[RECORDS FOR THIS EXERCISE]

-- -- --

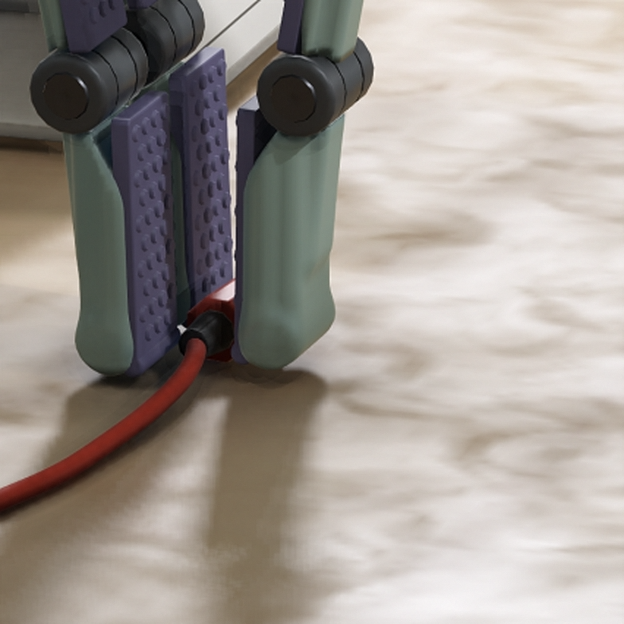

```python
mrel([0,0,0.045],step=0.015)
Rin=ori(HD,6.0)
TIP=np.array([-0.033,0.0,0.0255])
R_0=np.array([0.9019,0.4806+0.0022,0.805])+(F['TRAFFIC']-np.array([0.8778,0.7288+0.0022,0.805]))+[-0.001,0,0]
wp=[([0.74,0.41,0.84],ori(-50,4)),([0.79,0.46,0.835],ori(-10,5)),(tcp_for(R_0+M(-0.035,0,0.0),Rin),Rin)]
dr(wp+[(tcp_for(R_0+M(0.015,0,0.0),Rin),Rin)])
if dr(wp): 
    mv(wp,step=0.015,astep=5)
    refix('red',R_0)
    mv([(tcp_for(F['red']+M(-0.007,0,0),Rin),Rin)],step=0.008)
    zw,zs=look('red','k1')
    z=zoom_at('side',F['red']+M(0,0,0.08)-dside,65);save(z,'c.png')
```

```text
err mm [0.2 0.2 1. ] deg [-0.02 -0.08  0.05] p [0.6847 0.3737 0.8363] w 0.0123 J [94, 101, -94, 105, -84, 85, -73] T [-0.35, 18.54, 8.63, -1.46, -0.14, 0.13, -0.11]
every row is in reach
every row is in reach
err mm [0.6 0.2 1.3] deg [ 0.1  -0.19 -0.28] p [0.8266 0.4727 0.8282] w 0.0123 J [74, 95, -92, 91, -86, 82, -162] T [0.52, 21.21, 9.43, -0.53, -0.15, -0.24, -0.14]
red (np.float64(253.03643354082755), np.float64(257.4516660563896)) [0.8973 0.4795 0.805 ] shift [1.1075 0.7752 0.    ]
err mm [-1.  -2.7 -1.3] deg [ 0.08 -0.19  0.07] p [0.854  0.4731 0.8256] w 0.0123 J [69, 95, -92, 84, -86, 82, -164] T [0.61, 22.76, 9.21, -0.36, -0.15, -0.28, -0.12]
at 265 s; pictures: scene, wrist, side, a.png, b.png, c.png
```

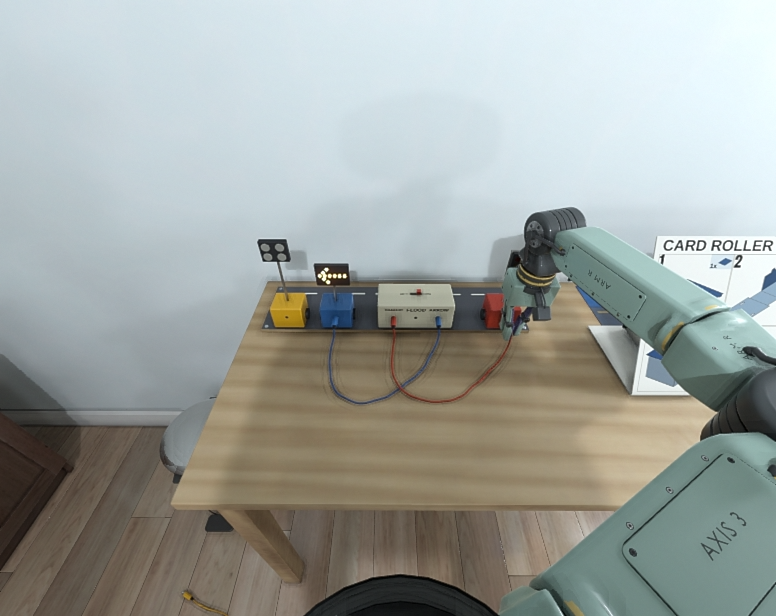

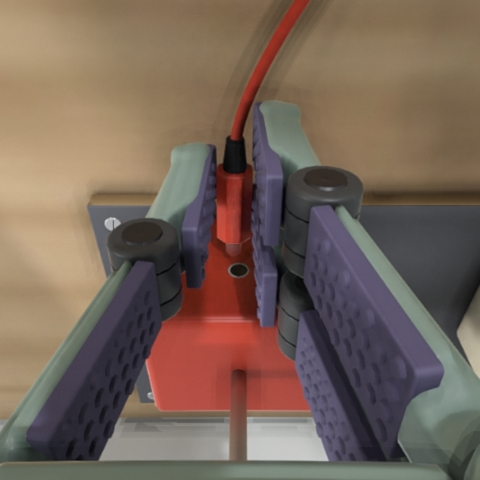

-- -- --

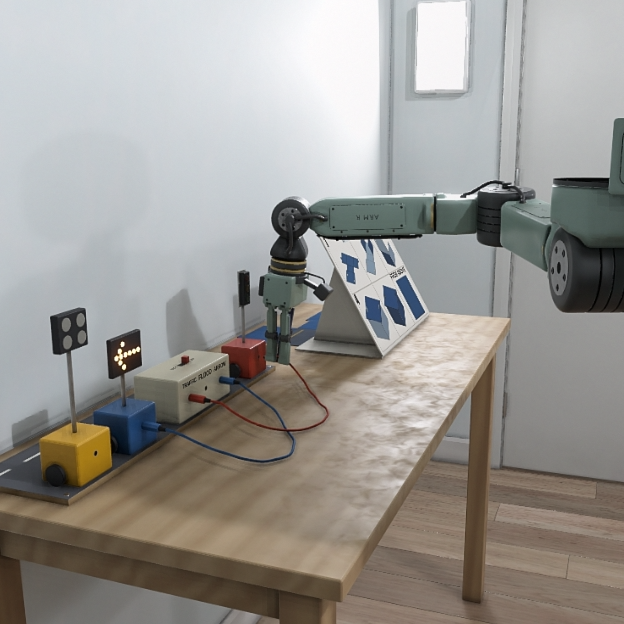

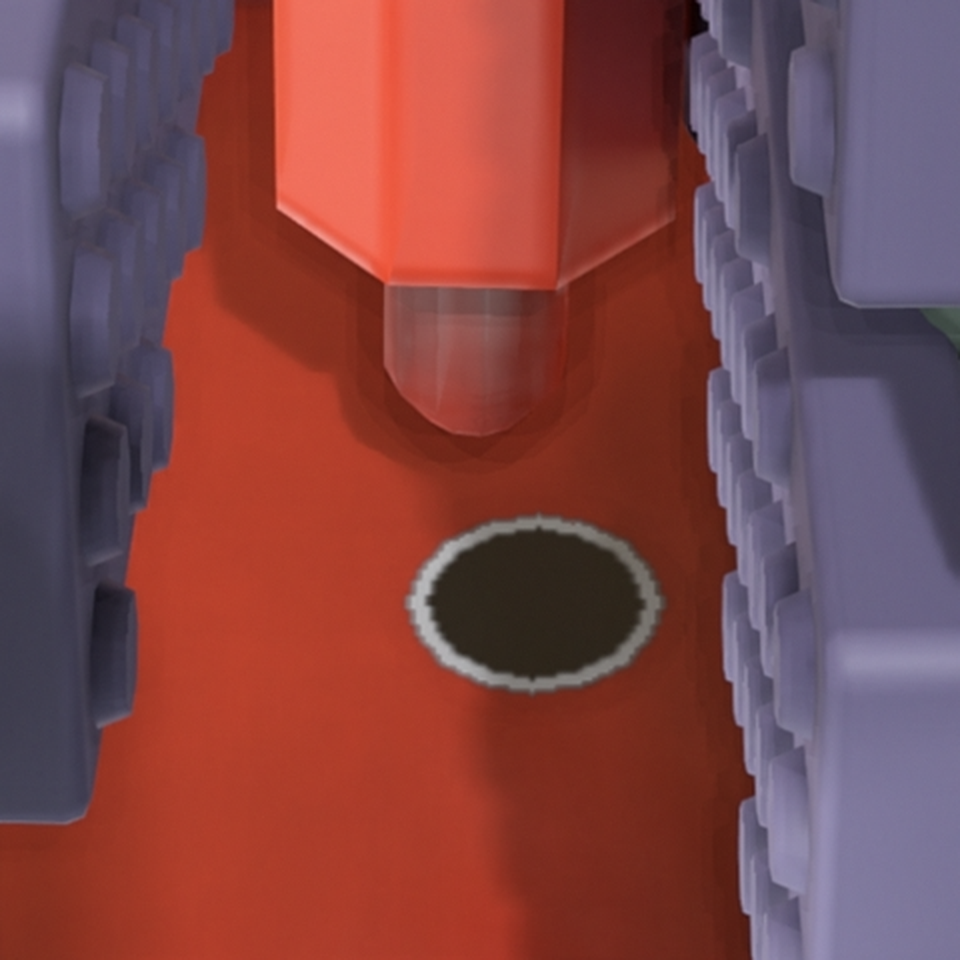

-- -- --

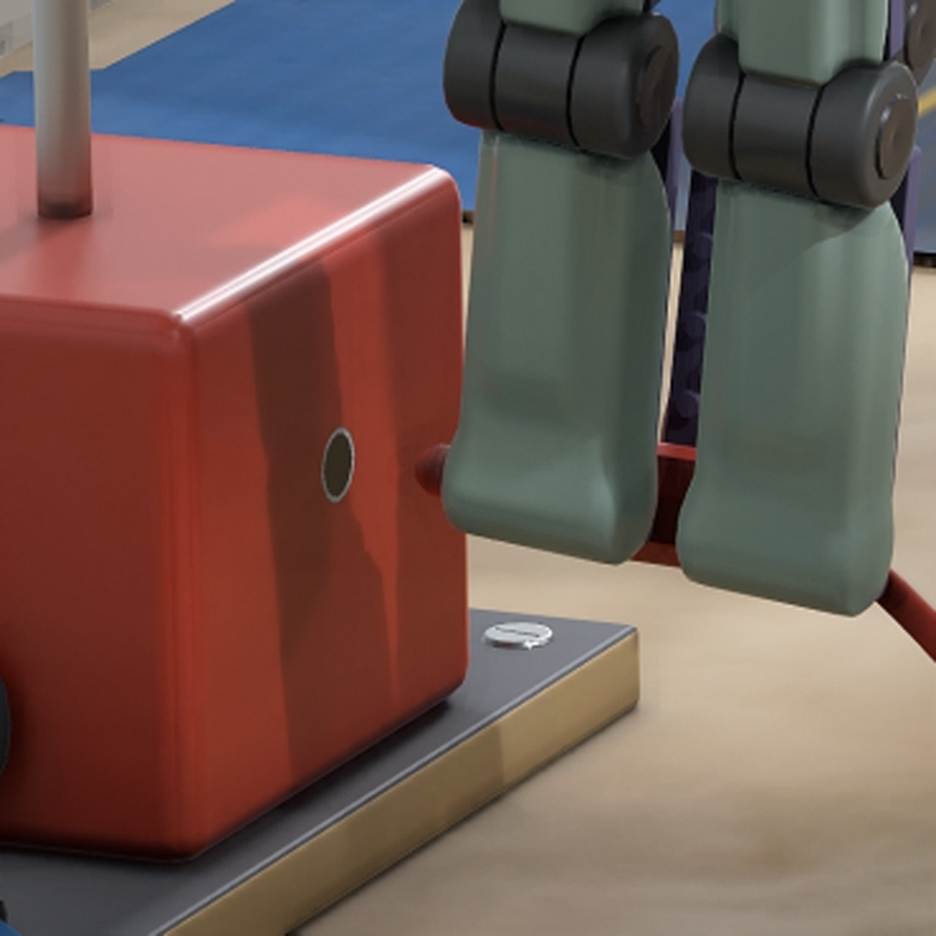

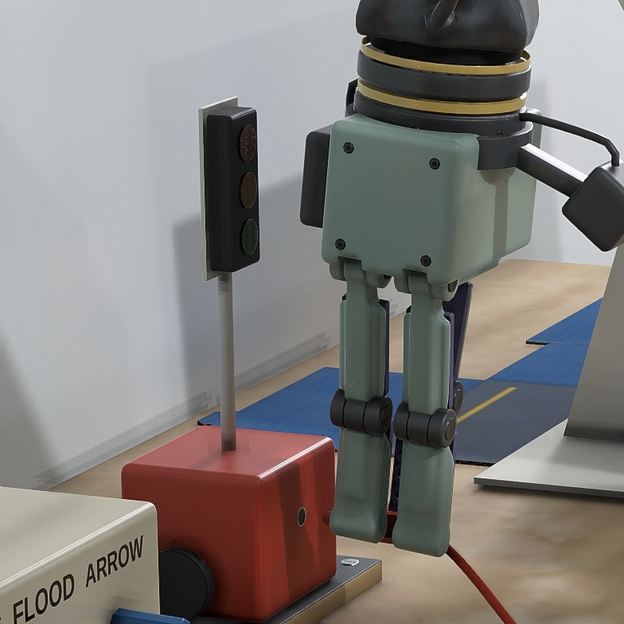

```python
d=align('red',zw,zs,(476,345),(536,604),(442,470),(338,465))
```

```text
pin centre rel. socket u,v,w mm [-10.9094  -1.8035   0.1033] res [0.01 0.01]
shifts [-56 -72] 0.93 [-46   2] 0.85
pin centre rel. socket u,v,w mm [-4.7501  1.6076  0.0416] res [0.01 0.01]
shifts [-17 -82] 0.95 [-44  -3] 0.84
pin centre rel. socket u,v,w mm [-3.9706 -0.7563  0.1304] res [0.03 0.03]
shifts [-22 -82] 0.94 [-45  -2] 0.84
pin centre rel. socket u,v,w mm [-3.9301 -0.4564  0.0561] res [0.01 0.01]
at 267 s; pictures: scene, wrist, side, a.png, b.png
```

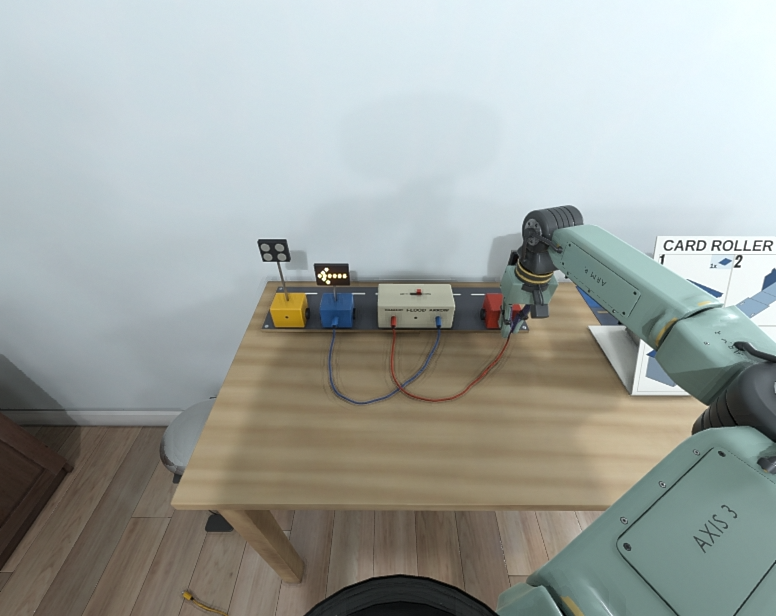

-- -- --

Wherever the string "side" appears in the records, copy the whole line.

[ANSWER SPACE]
    z=zoom_at('side',F['red']+M(0,0,0.08)-dside,65);save(z,'c.png')
at 265 s; pictures: scene, wrist, side, a.png, b.png, c.png
at 267 s; pictures: scene, wrist, side, a.png, b.png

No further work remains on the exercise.